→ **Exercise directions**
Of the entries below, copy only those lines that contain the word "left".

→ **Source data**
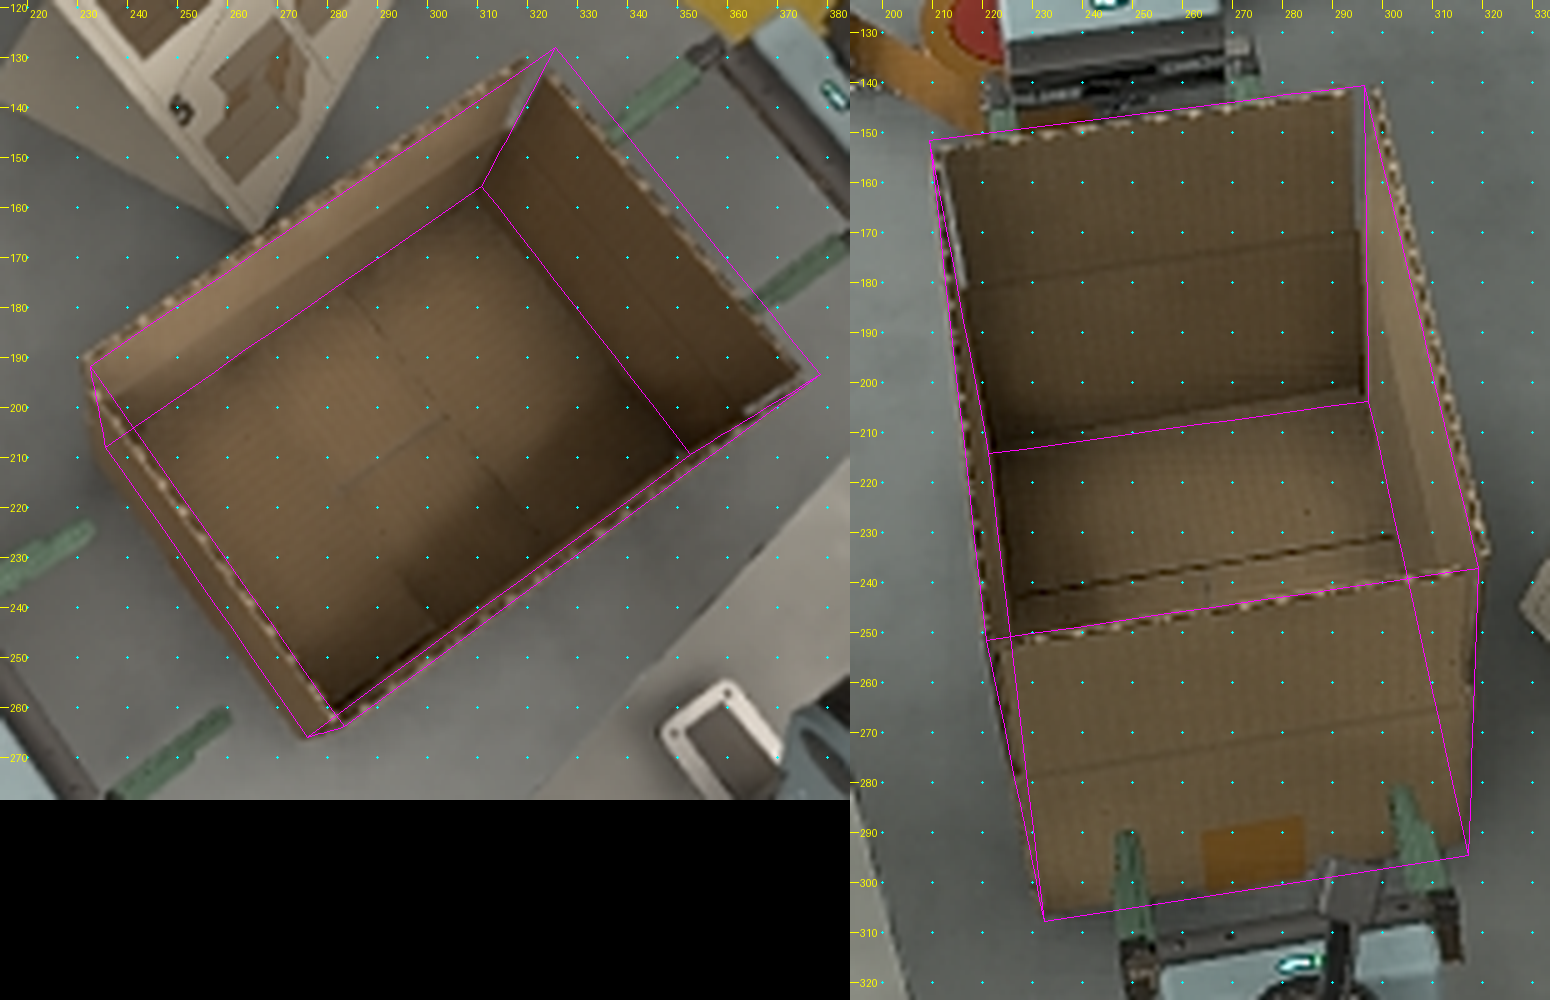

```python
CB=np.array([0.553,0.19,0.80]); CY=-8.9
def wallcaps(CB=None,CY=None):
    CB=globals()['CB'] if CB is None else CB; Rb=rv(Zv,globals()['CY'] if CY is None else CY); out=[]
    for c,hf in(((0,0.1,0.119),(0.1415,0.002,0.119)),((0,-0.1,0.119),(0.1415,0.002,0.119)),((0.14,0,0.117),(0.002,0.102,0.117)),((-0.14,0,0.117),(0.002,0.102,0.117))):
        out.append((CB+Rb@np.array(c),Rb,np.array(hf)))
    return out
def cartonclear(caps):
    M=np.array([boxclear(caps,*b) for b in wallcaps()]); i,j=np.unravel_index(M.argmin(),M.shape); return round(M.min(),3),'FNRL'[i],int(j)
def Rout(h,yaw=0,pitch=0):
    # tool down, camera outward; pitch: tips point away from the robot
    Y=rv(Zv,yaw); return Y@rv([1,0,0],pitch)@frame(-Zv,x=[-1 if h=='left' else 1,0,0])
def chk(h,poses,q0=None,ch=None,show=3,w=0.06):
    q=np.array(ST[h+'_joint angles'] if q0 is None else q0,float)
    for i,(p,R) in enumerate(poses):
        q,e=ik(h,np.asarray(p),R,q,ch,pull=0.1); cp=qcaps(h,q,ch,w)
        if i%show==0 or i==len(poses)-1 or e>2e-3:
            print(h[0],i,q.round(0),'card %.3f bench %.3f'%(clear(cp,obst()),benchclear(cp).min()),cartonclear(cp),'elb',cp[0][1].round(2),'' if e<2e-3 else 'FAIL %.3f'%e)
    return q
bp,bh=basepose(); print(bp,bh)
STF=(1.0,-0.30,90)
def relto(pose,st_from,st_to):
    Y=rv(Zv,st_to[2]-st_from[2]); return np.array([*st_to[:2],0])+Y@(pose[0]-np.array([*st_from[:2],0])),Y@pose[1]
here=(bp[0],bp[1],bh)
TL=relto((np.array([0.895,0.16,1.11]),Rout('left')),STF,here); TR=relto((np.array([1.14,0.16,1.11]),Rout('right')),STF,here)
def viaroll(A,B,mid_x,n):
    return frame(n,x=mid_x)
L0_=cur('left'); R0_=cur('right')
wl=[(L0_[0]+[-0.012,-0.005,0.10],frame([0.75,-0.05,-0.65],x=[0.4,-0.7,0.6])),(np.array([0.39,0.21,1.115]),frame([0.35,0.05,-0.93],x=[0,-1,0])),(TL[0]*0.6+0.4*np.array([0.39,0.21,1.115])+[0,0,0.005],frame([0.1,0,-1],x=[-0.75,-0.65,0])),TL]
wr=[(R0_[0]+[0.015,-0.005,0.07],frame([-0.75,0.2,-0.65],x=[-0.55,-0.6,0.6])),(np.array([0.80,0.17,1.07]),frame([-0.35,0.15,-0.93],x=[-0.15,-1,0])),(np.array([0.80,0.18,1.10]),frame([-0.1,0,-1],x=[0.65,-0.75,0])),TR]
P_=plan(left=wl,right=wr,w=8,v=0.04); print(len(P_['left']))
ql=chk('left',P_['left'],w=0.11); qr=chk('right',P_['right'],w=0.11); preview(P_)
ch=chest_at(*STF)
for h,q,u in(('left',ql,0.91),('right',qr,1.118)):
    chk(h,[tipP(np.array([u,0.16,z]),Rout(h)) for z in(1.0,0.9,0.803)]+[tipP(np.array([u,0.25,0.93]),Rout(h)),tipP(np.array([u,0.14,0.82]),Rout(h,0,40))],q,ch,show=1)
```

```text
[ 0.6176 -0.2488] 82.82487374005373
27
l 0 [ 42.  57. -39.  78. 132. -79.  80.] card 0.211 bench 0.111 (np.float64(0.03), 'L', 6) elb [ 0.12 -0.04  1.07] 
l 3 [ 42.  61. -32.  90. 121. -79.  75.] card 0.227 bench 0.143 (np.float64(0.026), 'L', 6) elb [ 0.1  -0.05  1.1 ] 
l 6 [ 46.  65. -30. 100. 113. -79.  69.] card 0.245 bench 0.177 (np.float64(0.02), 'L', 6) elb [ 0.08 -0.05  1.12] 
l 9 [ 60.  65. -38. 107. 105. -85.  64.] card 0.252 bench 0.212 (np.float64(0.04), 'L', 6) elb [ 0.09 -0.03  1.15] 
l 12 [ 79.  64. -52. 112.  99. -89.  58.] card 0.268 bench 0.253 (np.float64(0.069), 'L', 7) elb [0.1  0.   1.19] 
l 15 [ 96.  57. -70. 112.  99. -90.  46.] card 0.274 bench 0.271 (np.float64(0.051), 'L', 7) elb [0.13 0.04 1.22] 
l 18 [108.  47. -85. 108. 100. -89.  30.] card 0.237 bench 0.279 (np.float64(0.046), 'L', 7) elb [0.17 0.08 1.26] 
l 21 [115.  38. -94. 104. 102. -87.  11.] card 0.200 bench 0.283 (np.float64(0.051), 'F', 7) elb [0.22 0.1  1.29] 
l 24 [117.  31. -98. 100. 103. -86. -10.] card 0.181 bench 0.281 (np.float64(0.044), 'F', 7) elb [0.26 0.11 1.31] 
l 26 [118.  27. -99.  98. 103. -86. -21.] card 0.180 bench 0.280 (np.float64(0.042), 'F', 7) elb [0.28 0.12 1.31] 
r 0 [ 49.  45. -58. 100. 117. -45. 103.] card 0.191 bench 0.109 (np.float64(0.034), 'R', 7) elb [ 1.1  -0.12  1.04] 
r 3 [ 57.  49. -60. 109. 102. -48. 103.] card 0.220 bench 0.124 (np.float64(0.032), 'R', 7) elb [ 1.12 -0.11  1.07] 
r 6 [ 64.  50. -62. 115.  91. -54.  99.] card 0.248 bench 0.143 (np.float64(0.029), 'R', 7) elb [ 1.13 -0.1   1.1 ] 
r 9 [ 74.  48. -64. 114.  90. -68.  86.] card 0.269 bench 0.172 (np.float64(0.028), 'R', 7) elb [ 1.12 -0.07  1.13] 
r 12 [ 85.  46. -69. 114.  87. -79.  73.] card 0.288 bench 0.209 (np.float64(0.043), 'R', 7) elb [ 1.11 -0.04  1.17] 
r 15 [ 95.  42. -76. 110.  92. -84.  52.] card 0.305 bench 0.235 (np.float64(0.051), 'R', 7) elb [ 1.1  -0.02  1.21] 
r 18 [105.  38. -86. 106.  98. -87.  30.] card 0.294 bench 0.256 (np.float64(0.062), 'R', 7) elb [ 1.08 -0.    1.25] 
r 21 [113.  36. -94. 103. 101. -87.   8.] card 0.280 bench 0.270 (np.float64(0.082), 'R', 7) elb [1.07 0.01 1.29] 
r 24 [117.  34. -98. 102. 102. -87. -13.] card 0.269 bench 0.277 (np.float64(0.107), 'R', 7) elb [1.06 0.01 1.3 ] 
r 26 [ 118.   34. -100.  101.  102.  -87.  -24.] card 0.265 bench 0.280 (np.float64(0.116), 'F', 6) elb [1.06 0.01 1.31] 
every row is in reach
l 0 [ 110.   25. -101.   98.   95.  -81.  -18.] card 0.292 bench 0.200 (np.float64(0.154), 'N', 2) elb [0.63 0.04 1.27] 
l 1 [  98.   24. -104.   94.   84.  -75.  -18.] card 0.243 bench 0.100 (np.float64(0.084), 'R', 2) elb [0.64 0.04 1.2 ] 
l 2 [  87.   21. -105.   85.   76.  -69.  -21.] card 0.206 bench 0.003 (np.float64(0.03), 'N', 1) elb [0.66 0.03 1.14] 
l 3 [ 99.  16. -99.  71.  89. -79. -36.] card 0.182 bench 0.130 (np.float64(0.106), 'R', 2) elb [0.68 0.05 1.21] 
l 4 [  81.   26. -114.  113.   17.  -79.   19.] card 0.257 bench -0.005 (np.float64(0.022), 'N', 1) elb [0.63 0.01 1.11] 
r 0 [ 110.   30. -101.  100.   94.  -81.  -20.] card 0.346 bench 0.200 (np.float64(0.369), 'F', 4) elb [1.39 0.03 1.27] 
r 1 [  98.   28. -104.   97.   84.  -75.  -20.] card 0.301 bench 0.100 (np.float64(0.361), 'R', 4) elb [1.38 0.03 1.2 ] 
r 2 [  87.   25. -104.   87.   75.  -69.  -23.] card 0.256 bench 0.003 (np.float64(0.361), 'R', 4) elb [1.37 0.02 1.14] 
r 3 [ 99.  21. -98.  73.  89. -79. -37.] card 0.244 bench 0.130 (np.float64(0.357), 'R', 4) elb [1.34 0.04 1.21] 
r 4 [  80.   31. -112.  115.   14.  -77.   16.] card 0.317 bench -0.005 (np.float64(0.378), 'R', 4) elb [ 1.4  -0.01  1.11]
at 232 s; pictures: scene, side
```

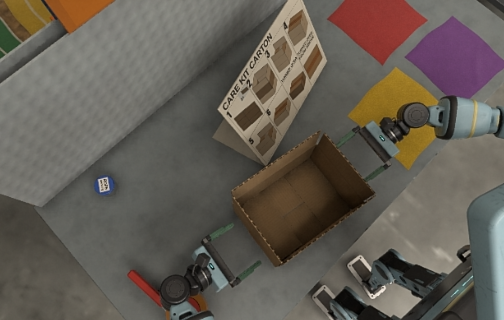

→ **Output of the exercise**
    Y=rv(Zv,yaw); return Y@rv([1,0,0],pitch)@frame(-Zv,x=[-1 if h=='left' else 1,0,0])
TL=relto((np.array([0.895,0.16,1.11]),Rout('left')),STF,here); TR=relto((np.array([1.14,0.16,1.11]),Rout('right')),STF,here)
L0_=cur('left'); R0_=cur('right')
P_=plan(left=wl,right=wr,w=8,v=0.04); print(len(P_['left']))
ql=chk('left',P_['left'],w=0.11); qr=chk('right',P_['right'],w=0.11); preview(P_)
for h,q,u in(('left',ql,0.91),('right',qr,1.118)):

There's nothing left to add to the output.